Summer went past the two girls, who really were camped out by the doorway. Nina was holding her backpack in her lap while Kitty had a strand of hair pulled over her face. She was furiously picking at it. Summer strolled past them and pretended to trip over Nina’s feet. Kitty didn’t seem impressed, so Summer spied the water bottle next to her and somehow lunged for it, knocking that to the ground, too.

I waited as both girls got up. Nina helped Summer while Kitty grabbed her water bottle before it fell down the rest of the stairs.

It was my time.

Both were distracted, and I slipped down the back stairs. I went all the way down and through the back door. Summer was right. A girl soared through the door two seconds before I hit the last set of stairs. No alarm sounded, so I went outside.
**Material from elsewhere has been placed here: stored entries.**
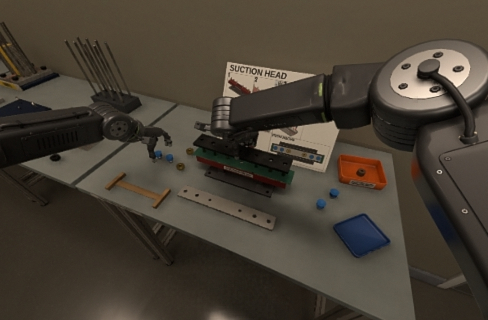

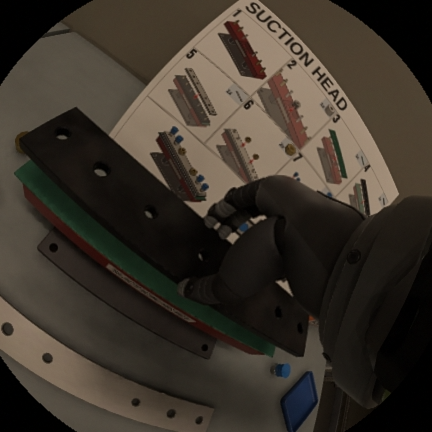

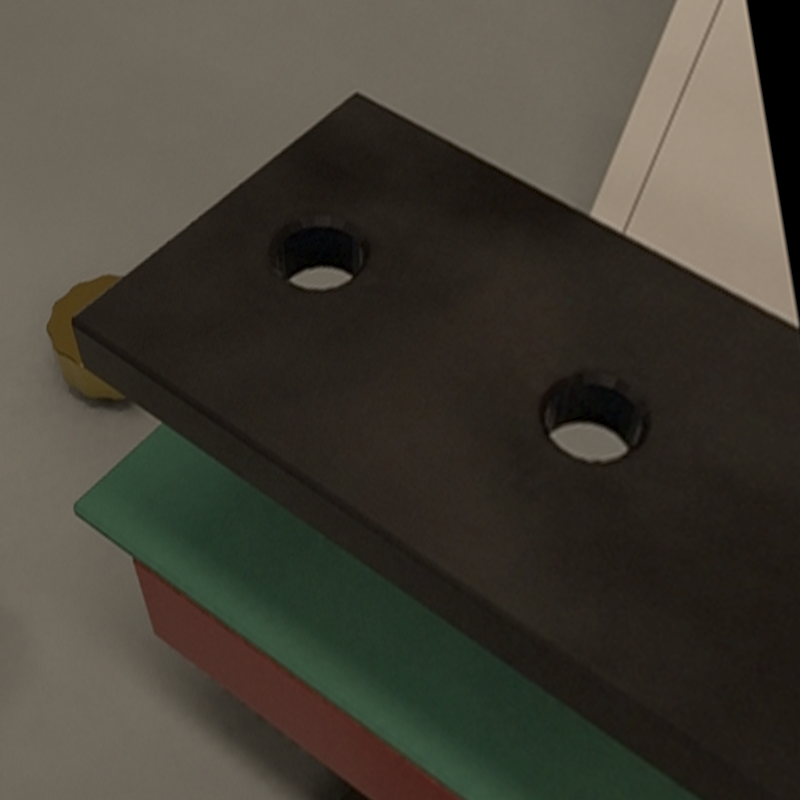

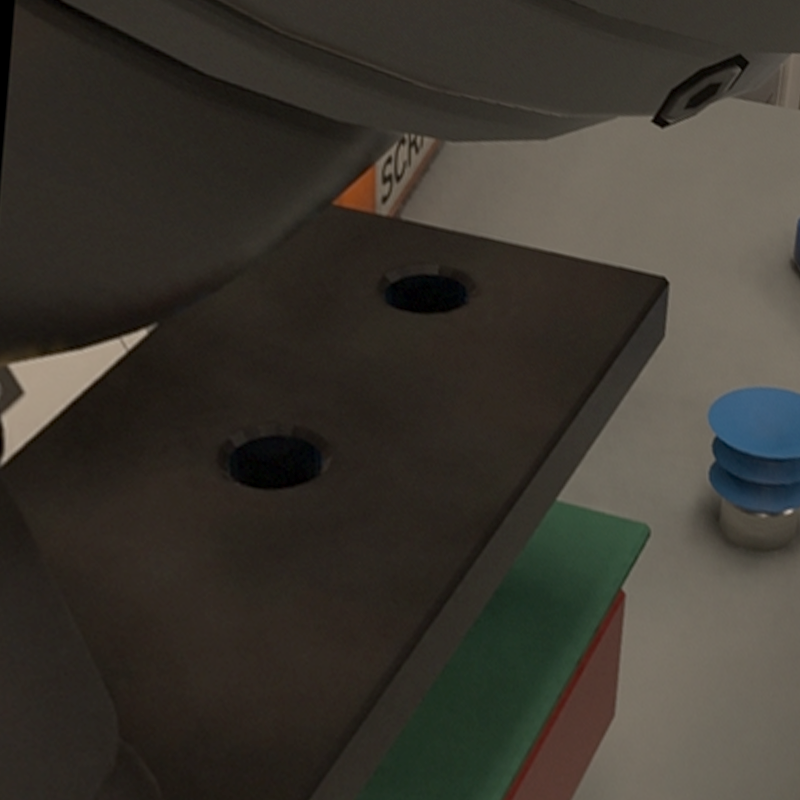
I was waiting by the bike rack as Summer came out, laughing. She was barely holding on to her coffee cup, which she’d told me she was going to refill in Ruby’s room right before activating Operation Distract and Dash.

She had a second cup for me and shook her head, tsking under her breath. “Logan was not enough of a dick to put those two off. I think he only cemented that they both want to marry him. What will Nate think? Kitty loved him first.”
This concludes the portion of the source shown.